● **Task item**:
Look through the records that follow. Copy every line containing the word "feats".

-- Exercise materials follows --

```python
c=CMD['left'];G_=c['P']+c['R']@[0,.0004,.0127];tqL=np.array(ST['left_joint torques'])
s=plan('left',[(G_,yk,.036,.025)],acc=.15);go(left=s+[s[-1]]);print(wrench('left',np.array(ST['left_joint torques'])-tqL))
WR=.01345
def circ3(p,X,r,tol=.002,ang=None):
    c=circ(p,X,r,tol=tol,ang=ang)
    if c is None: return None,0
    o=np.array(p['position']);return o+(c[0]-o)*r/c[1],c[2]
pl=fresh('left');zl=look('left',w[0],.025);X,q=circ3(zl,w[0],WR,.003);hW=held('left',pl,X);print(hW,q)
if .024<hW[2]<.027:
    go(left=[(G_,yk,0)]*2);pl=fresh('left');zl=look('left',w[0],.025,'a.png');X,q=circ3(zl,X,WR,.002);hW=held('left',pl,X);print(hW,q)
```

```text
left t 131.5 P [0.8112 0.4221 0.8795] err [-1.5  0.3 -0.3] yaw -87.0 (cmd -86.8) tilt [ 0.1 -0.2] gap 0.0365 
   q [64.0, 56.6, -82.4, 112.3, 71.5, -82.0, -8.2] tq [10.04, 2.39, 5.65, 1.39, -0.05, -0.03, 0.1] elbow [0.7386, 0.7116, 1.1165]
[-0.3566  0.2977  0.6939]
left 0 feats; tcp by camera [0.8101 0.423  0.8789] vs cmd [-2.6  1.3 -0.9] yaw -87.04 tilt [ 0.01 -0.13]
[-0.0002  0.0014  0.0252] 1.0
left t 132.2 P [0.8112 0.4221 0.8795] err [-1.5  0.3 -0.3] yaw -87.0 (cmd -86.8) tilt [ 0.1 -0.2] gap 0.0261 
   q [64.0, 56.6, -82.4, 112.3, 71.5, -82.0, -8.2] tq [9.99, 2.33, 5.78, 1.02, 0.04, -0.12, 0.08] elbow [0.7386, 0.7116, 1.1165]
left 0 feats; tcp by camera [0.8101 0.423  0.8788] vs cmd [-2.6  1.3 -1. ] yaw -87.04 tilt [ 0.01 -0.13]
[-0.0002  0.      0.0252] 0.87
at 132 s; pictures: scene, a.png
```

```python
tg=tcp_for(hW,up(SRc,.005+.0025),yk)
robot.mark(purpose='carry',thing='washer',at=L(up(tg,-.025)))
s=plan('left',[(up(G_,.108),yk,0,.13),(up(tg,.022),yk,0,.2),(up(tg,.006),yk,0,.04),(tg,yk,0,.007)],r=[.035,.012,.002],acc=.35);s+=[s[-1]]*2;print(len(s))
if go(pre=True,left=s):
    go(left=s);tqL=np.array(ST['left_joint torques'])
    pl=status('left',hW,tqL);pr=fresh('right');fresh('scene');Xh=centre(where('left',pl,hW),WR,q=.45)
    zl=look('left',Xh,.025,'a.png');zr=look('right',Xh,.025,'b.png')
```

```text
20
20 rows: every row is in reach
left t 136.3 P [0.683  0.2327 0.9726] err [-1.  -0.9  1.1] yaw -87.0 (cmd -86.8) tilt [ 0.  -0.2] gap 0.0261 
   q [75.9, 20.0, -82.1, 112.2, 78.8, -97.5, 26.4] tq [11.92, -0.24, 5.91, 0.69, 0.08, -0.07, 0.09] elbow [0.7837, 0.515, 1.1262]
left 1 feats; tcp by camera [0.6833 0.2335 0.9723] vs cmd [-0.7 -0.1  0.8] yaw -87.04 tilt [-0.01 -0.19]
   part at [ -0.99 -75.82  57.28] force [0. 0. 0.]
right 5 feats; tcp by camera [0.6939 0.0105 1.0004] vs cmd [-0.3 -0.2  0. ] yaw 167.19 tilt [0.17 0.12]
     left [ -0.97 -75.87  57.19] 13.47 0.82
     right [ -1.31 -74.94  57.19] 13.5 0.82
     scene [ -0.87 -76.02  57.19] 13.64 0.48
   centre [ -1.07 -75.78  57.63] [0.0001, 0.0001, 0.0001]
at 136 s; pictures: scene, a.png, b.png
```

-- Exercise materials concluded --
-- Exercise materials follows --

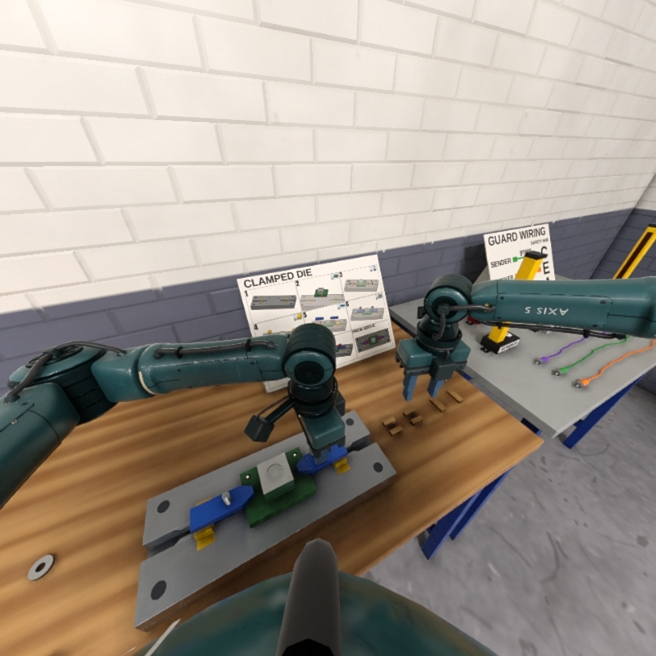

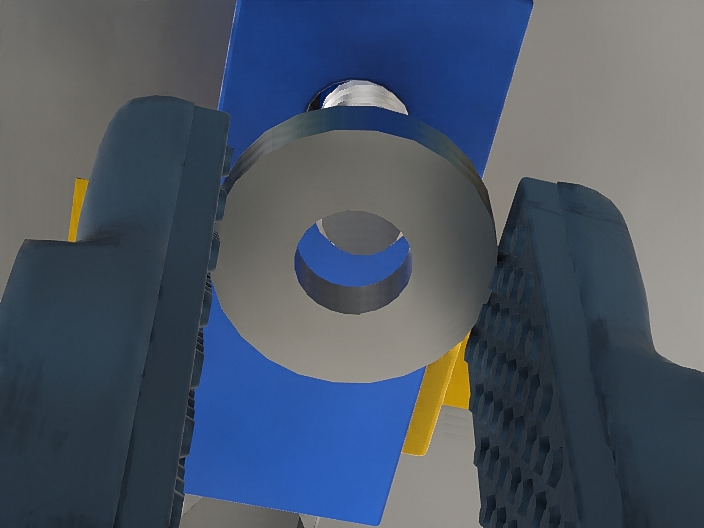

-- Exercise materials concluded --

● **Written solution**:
left 0 feats; tcp by camera [0.8101 0.423  0.8789] vs cmd [-2.6  1.3 -0.9] yaw -87.04 tilt [ 0.01 -0.13]
left 0 feats; tcp by camera [0.8101 0.423  0.8788] vs cmd [-2.6  1.3 -1. ] yaw -87.04 tilt [ 0.01 -0.13]
left 1 feats; tcp by camera [0.6833 0.2335 0.9723] vs cmd [-0.7 -0.1  0.8] yaw -87.04 tilt [-0.01 -0.19]
right 5 feats; tcp by camera [0.6939 0.0105 1.0004] vs cmd [-0.3 -0.2  0. ] yaw 167.19 tilt [0.17 0.12]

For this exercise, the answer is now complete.